UK unemployment falls to record low

The percentage of households with no adults in employment has fallen to a record low of 14.5%, according to data released by the Office for National Statistics (ONS).

Almost 3 million households housing over 4 million people had no working adult, the lowest rate since records began in 1996. The official rate of unemployment is also at a record low of 4.5%, well below the figure of 6.5% generally used by economists to indicate full employment.

While these figures may sound positive, to get a full picture the level of inactive workers should also be considered. This includes people such as students, retired people, part-time workers who would prefer to work full-time, carers and those at home due to sickness or disability.

When inactive workers are included in the figures, the level of joblessness reaches 21.5% of the full workforce, according to the ONS. This figure is around four times greater than the official unemployment figure preferred by the government.

Joblessness is also not distributed equally among the nation’s households but concentrated in around one in seven (14.5%) of homes where no-one aged 16 or over is in employment.

When the ONS began compiling its Labour Force Survey in 1996, the proportion of workless households was 21%. Since then, the proportion of households where all inhabitants are working has risen from 52% to 58%. Particular change has been seen among lone parents; two thirds (68%) of these are now in employment, the highest proportion on record.

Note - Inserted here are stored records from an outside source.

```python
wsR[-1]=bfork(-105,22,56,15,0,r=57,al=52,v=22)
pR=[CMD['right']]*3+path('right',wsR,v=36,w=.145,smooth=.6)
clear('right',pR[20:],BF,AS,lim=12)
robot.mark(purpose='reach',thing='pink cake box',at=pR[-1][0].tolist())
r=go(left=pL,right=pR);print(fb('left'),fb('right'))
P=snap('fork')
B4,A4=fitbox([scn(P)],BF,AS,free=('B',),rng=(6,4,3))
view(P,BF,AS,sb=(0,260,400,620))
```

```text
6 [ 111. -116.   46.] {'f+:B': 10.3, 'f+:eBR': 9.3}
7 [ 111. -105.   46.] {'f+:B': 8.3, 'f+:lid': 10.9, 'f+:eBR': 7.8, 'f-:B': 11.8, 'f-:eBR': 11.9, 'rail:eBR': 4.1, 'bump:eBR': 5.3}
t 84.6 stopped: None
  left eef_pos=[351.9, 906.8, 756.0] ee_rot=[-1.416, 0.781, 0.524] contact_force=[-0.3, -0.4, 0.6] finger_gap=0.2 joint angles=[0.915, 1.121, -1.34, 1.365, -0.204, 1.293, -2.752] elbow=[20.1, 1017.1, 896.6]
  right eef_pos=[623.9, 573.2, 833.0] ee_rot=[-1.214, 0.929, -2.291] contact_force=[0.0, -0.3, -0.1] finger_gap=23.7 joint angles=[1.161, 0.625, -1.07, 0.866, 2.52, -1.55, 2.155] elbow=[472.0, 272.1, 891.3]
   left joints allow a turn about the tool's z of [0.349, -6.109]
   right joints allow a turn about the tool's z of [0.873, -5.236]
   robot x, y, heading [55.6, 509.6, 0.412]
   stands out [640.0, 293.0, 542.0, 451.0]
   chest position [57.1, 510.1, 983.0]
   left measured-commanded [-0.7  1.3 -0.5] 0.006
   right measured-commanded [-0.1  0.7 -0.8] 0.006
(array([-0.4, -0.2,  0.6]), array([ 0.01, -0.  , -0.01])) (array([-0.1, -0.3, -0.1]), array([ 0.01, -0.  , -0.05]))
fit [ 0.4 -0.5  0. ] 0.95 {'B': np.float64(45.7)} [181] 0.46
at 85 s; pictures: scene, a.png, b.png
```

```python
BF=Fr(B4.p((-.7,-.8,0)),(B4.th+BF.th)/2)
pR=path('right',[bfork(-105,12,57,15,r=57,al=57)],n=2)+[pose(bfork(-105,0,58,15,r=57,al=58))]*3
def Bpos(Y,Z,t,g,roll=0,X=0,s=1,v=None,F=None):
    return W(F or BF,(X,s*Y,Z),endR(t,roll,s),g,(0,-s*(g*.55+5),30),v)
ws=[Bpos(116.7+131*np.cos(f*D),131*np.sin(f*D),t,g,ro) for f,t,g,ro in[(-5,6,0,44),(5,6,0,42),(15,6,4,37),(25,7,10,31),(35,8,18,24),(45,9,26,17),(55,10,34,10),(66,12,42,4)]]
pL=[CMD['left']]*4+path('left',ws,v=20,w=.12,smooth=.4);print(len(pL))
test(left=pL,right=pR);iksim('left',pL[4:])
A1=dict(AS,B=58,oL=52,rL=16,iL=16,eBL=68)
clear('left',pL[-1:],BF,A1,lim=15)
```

Work and Pensions Secretary David Gauke told the BBC that “With record levels of employment, more people across the country now have the ability to support themselves and their families. That means more children growing up with a working adult and more children who can see first-hand the benefits of being in employment.”

Labour’s shadow employment minister Margaret Greenwood said: “While any increases in employment are positive, under this government work is no longer a reliable route out of poverty with over half of those living in poverty coming from a working household.”